À ce point que ces seigneurs anglois et bretons furent revenus à Hainebon, messire Charles de Blois avoit conquis la bonne cité de Vennes, et avoit asiégé la ville que on appelle Craais. La comtesse de Montfort et messire Gautier de Mauny envoyèrent tantôt grands messages au roi Édouard pour lui signifier comment messire Charles de Blois et les autres seigneurs de France et leurs aidans avoient reconquis les cités de Rennes, Vennes et les autres bonnes villes et châteaux de Bretagne ; et qu’ils conquerroient tout le remenant, s’il ne les venoit secourir brièvement. Ces messages se partirent de Hainebon et s’en allèrent en Angleterre tant qu’ils purent, et arrivèrent en Cornuaille, et enquirent et demandèrent là du roi où ils le trouveroient. Si leur fut dit qu’il étoit à Windesore. Si chevauchèrent celle part à grand exploit.

Or nous souffrirons-nous un petit de ces messagers à parler, et retournerons à messire Charles de Blois et à ceux de son côté, qui avoit assiégé la ville de Craais ; et tant l’estraignirent et contraignirent par assauts et par engins, qu’ils ne se purent plus tenir et se rendirent à messire Charles de Blois, sauf leurs corps et leur avoir : lequel messire Charles les prit à mercy ; et ceux de Craais lui jurèrent féauté et hommage et le reconnurent à seigneur. Si y mit le dit messire Charles nouveaux officiers et un bon chevalier à capitaine ; et séjournèrent là les dits seigneurs, pour eux et leurs gens rafraîchir, bien quinze jours. Là en dedans eurent conseil et avis qu’ils se trairoient devant Hainebon.


CHAPITRE CLXXXVI.


Comment messire Charles de Blois se partit de Craais et vint mettre le siége devant Hainebon ; et comment messire Louis d’Espaigne y vint.

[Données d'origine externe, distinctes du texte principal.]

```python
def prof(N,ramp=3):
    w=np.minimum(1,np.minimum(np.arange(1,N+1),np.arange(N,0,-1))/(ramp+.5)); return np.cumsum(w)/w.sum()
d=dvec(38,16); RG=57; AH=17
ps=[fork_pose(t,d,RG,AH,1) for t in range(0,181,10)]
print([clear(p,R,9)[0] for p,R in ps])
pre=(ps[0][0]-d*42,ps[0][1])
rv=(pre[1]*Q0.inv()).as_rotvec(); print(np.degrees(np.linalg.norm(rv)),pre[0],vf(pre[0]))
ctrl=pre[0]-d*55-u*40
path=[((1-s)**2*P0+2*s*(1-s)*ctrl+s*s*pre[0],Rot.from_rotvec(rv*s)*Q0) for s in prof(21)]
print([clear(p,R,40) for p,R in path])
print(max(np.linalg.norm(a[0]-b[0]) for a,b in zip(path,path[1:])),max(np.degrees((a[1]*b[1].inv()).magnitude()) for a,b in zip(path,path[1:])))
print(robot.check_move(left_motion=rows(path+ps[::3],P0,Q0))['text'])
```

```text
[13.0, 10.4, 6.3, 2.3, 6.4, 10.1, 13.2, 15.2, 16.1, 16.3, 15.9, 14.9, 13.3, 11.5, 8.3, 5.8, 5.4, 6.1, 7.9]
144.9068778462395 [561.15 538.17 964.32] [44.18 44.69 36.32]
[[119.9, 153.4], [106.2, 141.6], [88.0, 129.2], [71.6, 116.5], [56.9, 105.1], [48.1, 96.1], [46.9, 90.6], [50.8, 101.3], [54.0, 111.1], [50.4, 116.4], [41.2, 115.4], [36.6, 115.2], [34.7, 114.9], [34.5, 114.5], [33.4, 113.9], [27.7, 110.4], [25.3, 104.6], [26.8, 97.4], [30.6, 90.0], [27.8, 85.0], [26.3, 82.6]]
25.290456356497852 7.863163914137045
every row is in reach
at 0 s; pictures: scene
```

Adonc se partirent les dessus dits seigneurs et chevaliers de France de Craais, et se trairent moult arréement devant la forte ville de Hainebon, qui grandement étoit rafraîchie et renforcée, ravitaillée et pourvue de toute artillerie. Si l’assiégèrent tout autour si avant comme assiéger la purent. Le quatrième jour après que ces seigneurs se furent mis et traits à siége, y vint messire Louis d’Espaigne qui s’étoit tenu en la cité de Rennes bien six semaines, et là fait curer et médeciner ses plaies. Si le virent tous les seigneurs moult volontiers et le reçurent à grand’joie ; car il étoit moult honoré et aimé entre eux, et tenu pour très bon homme d’armes et vaillant chevalier ; et tel étoit-il vraiment ; et aussi il avoit bien cause qu’ils le fêtassent, car ils ne l’avoient

  1. En avait la principale gloire et le chapeau, ou la couronne.